Karaoke into a bottle of boones. dear summer in alabama, glad to see you again.
He googled "how long will i be drunk" and just started crying
i think i am going to devote my summer to making my cats internet celebrities
His idea of a compliment is: 'you're cuter than your friend. If you both wanted a 3way I'd do it,but I'd pay more attention to you.'
Just croosed over that too drunk for chemistry class line
3 a.m. laundry plus 100 proof peppermint schnapps does not turn out well. Not only is there a puddle of detergent outside the laundry room that I spilled, but my clothes were found in the dryer wit a box of Franzia and a 40. Good thing I was too drunk to turn it on.
you came out with your cock in between the legs of a balloon animal. Maybe she'll think you have a sense of humor.
What kind of balloon animal was it?
Omg.....I raised my camera to take a pic at this presentation, and I wanted to zoom in, so I swiped my phone to the left and up pops my dick pic from last night.
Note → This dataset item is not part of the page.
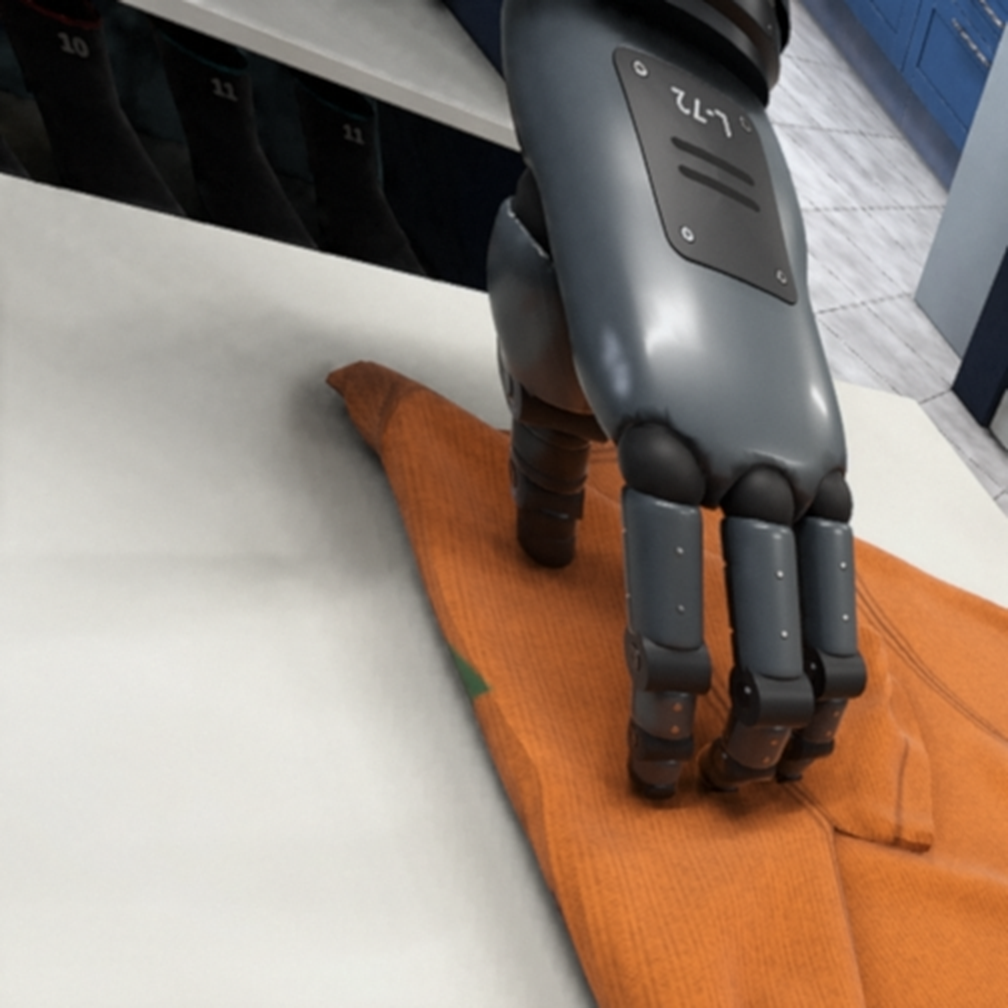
I can't bring myself to turn around to see if pple saw it.
he told me he could still feel the blowjob i gave him last year
wow. THAT good huh
All I know is that every time I looked at my glass it was full again and I thought it would be rude not to drink it
I just woke up on the living room floor at my parents house. The last thing I remember was making a scene at Buffalo Wild Wings because our waitress "Sent the game into overtime" with a 0-0 score
Apparently mid making out I got up and said "I need to figure out my life" went in the bathroom and threw up for two hours.
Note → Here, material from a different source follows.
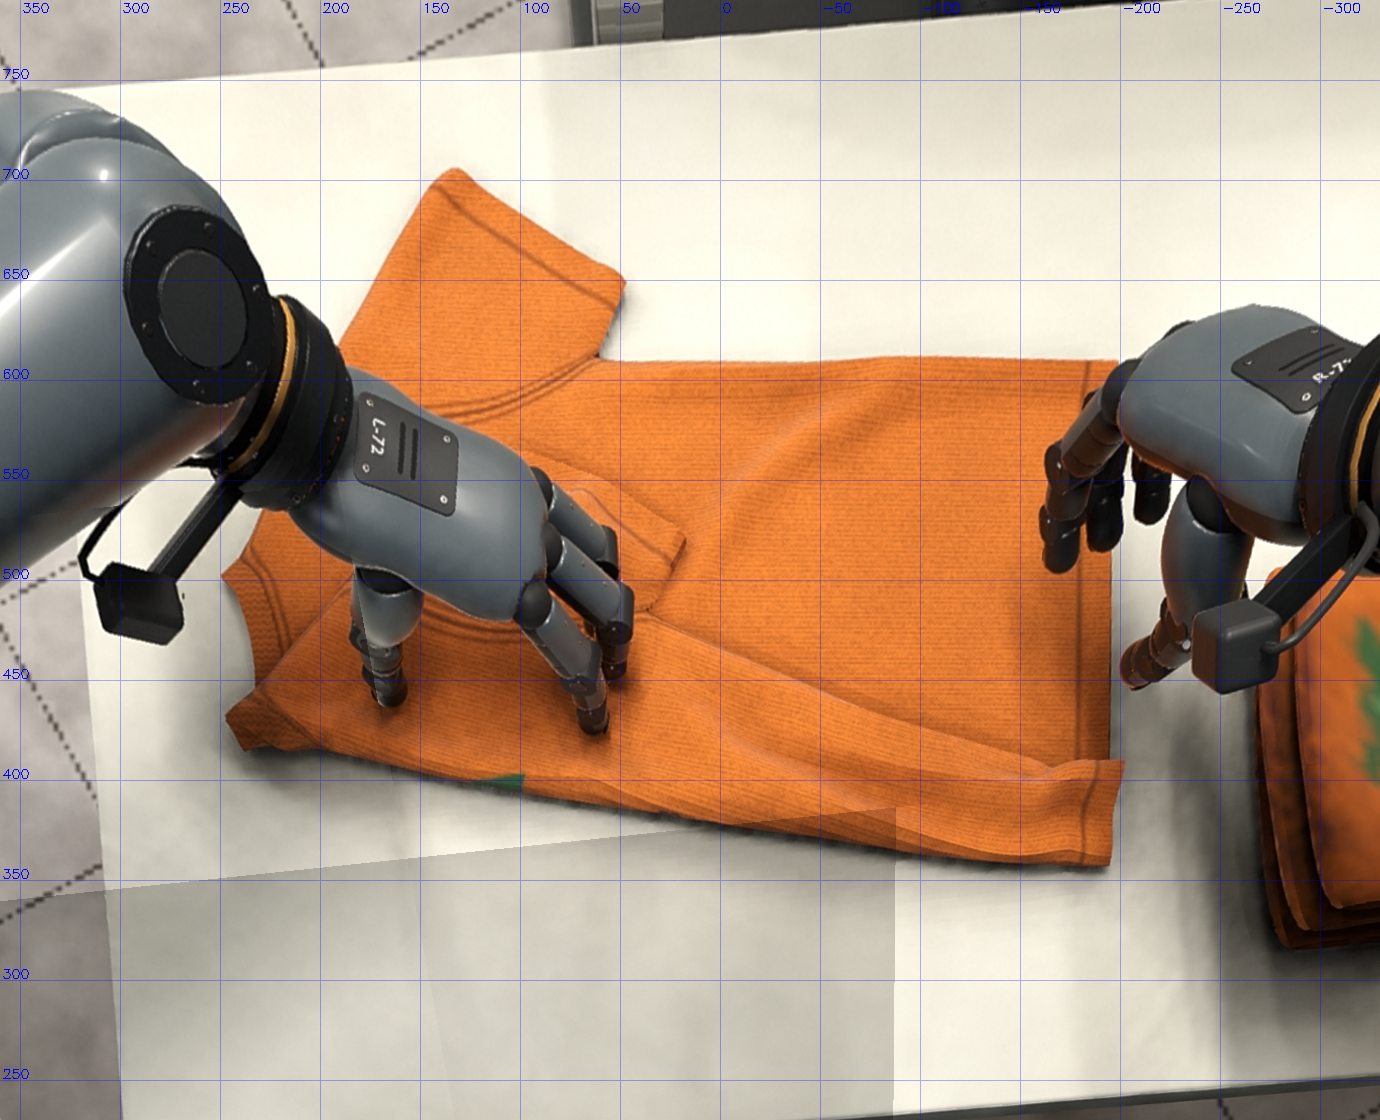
Another guy on Tinder just asked about "the hotter girl" in my pictures. I fucking hate being your friend.
My uncle showed up to pick us up at the bar just as I bought a drink so I put it in my pocket #drunksmart
i need to get crying drunk at the bar more often. i end up going home with guys who have big penises. its like God is saying "there, there, this will cheer you up".